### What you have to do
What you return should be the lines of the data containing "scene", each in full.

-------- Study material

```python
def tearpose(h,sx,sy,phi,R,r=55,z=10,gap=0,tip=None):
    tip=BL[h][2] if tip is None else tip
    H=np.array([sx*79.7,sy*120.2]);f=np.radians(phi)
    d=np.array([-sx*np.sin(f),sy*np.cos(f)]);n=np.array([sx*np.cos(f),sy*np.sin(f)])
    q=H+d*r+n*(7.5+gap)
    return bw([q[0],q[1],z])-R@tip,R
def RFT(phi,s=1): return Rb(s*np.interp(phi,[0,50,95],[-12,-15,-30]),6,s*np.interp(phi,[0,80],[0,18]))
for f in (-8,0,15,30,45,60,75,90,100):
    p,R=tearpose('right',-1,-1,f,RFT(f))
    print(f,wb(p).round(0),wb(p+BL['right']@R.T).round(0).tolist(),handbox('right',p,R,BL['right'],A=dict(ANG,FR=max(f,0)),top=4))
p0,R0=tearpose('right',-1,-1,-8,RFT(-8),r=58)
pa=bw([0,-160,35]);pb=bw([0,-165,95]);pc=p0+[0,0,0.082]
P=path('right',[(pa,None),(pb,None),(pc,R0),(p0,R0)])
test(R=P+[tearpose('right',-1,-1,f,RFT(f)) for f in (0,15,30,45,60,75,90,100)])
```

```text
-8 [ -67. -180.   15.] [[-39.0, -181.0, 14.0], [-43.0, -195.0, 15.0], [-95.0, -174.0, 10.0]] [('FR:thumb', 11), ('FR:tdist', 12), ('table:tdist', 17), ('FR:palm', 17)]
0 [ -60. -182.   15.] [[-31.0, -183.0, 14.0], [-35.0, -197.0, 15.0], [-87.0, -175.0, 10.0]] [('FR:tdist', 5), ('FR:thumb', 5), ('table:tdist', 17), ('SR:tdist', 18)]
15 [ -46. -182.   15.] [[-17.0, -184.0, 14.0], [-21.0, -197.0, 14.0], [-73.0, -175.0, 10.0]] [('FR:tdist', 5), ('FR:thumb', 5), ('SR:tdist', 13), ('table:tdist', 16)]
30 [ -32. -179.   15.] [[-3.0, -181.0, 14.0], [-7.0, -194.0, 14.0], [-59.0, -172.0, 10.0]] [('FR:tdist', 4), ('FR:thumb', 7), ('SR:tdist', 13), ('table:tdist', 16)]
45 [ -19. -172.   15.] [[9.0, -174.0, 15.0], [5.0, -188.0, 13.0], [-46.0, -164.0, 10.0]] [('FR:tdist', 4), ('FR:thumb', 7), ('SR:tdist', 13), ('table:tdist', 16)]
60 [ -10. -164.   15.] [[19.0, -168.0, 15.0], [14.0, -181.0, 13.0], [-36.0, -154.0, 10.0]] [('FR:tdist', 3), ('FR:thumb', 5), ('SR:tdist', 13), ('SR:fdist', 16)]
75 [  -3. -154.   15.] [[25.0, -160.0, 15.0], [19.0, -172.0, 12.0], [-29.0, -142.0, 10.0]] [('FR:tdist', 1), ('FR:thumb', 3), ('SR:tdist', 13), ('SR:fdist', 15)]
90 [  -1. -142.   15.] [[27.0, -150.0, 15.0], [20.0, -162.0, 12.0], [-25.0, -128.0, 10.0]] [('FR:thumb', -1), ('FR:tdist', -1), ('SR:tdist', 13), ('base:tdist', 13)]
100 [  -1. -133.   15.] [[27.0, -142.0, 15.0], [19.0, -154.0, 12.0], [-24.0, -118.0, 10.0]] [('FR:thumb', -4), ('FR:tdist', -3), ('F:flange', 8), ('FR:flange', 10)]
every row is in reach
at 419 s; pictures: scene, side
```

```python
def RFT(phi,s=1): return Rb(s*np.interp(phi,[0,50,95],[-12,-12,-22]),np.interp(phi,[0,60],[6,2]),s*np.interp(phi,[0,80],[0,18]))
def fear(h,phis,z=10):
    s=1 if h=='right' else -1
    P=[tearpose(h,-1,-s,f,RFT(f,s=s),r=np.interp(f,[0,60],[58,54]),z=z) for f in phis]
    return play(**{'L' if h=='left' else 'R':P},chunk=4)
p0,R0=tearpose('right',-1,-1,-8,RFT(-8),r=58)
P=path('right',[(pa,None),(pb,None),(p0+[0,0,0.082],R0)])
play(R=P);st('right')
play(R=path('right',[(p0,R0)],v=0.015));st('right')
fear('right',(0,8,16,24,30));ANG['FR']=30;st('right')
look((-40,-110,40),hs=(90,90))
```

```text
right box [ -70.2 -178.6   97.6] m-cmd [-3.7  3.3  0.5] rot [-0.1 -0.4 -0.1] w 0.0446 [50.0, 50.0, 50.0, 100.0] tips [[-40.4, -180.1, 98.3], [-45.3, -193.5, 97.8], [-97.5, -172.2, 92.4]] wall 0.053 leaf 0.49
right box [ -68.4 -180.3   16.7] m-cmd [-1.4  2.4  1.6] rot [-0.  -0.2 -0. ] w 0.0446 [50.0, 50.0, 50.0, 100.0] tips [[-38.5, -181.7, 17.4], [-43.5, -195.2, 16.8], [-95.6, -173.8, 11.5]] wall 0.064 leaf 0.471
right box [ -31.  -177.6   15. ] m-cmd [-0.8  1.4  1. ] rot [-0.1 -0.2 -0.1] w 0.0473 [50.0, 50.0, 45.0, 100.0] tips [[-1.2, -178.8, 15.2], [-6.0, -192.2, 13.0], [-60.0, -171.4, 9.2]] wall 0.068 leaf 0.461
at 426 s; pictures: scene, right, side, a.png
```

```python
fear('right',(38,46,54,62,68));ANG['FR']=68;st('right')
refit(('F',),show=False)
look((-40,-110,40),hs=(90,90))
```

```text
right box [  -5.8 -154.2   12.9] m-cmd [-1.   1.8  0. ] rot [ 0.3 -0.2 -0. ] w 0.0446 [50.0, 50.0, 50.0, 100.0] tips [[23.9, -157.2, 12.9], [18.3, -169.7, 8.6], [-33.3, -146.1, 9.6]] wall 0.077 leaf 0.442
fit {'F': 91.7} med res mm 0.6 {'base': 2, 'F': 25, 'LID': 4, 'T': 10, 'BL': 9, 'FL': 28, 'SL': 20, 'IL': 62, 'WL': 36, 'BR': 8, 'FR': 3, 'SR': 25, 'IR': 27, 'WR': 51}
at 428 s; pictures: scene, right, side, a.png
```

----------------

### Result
at 419 s; pictures: scene, side
at 426 s; pictures: scene, right, side, a.png
at 428 s; pictures: scene, right, side, a.png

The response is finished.